Moreover, the PFM guidelines only came out very recently, so there are a lot of questions about their interpretation, White told AsianInvestor. For example, firms must have “sufficient infrastructure” to conduct the proposed business, she noted. “But what is ‘sufficient infrastructure’?”

Date of establishment of IM-WFOEs in China (source: Z-Ben Advisors)

Aberdeen Sept 14, 2015
Fidelity Sept 14, 2015
Bridgewater Associates March 7, 2016
JP Morgan August 24, 2016
Hanwha AM October 21, 2016
Vanguard  November 10, 2016
Mirae Asset November 24, 2016
Neuberger Berman November 28, 2016
Allianz Global Investors December 6, 2016
Axa  December 29, 2016
APS February 15, 2017
Credit Suisse March 3, 2017
Value Partners  March 23, 2017
Invesco April 13, 2017

Foreign asset managers also remain concerned about capital repatriation from the mainland, said White. “They want to know how they can take their profits out of their China businesses. There’s been so much reporting about capital controls, so naturally this has been an item on the agenda.”

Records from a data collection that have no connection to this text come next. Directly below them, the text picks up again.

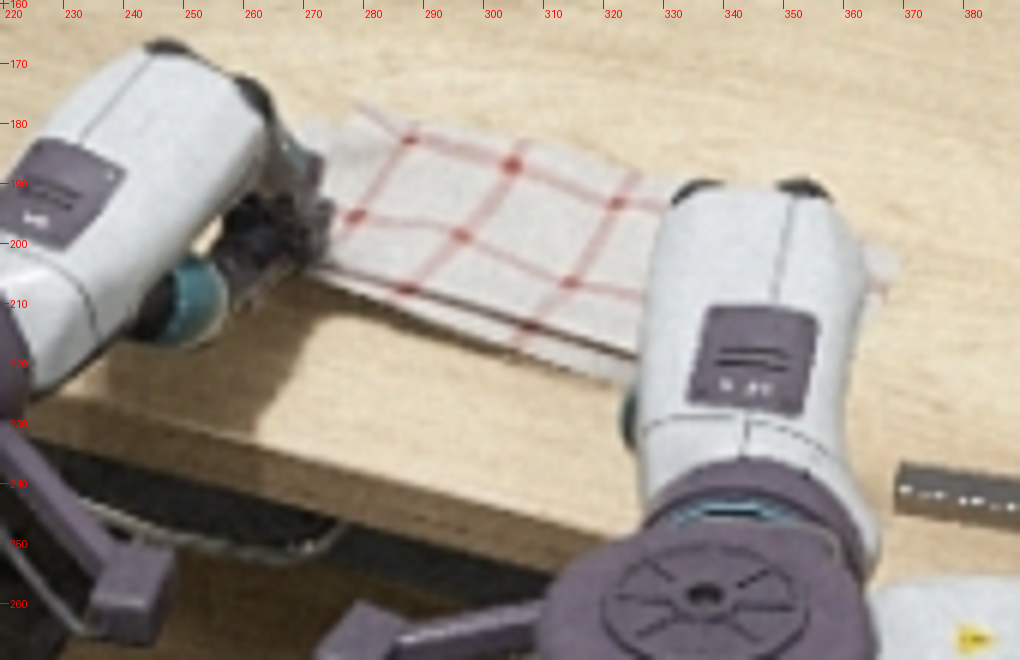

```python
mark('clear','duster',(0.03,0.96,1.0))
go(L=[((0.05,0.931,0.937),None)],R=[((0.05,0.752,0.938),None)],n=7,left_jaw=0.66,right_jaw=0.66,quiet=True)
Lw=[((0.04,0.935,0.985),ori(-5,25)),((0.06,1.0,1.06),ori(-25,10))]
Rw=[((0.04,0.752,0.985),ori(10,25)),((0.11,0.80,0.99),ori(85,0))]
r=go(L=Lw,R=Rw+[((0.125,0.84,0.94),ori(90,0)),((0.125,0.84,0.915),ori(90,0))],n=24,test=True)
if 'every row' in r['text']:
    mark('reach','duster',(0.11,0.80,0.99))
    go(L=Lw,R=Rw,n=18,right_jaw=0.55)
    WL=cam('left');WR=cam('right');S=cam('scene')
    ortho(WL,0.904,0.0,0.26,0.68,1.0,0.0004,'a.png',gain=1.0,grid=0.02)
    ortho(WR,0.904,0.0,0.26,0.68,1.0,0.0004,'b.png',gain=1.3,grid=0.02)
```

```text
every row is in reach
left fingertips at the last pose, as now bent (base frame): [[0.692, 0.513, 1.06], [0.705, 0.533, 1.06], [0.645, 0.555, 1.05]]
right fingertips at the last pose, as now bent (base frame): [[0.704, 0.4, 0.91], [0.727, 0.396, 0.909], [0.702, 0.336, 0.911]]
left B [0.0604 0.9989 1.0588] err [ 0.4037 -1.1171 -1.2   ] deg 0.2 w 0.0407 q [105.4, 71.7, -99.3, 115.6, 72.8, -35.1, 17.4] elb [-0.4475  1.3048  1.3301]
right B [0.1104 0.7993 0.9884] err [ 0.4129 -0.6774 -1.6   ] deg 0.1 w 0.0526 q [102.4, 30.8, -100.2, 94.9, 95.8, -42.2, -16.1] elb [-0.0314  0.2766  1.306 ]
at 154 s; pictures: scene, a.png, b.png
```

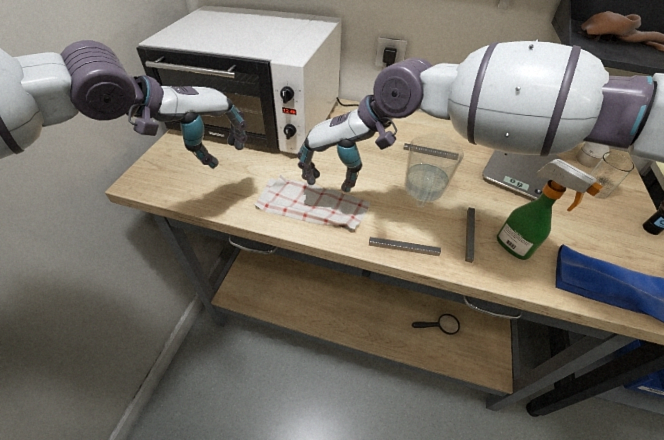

There are a number of issues that require discussion with the regulator, she added.

The PFM requirements include having the right staff in place, sufficient business relationships with distributors and prime brokers, a clear product strategy set out for the next year or two, said Ivan Shi, head of research at Z-Ben Advisors.

“It’s better to have all this done before the application,” he told AsianInvestor.

Steady stream

Shi said he did not know how many WFOE applications were in the pipeline, but he envisaged a steady stream this year.

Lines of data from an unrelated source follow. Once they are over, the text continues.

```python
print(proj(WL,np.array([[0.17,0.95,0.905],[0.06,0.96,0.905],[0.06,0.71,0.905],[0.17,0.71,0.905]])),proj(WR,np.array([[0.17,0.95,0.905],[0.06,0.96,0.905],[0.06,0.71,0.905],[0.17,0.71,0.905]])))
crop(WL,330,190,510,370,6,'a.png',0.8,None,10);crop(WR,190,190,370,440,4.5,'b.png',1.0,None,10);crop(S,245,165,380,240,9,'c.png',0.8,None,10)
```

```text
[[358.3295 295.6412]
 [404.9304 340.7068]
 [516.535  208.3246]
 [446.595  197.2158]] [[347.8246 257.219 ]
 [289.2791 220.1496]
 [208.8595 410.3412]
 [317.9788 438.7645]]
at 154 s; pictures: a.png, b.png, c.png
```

Indeed, US firms MFS Investment Management and Principal Global Investors and Switzerland’s Pictet Asset Management have all indicated a desire to set up WFOEs in China. Pimco has also said it is likely to go down this route at some point.

And most foreign asset managers will be targeting private fund company registration, Shi noted. But passive-fund focused managers are less likely to do so, as others have suggested.

Plans and progress

AsianInvestor asked the four firms to have established IM-WFOEs this year about their China plans and progress on registering as private fund companies.

Albert Teoh, managing director of Value Partners’ China business, said one of its senior mainland staff would head the new PFM unit and that it would add to its 15 China-based personnel. He declined to identify the new head. This is in fact Value Partners’ second WFOE; the first was an advisory unit set up in 2011.

APS did not provide comment by press time about its China plans or the status of its Amac registration. Credit Suisse and Invesco both declined to comment for this article.

Michael Levin, Asia-Pacific head of asset management at Credit Suisse, said: “We are not able to comment on ongoing licensing applications due to the regulatory sensitivity.”

Meanwhile, Neuberger Berman last week unveiled the head of China institutional business for its new WFOE in Shanghai. William Hui had joined in January from Deutsche Asset Management.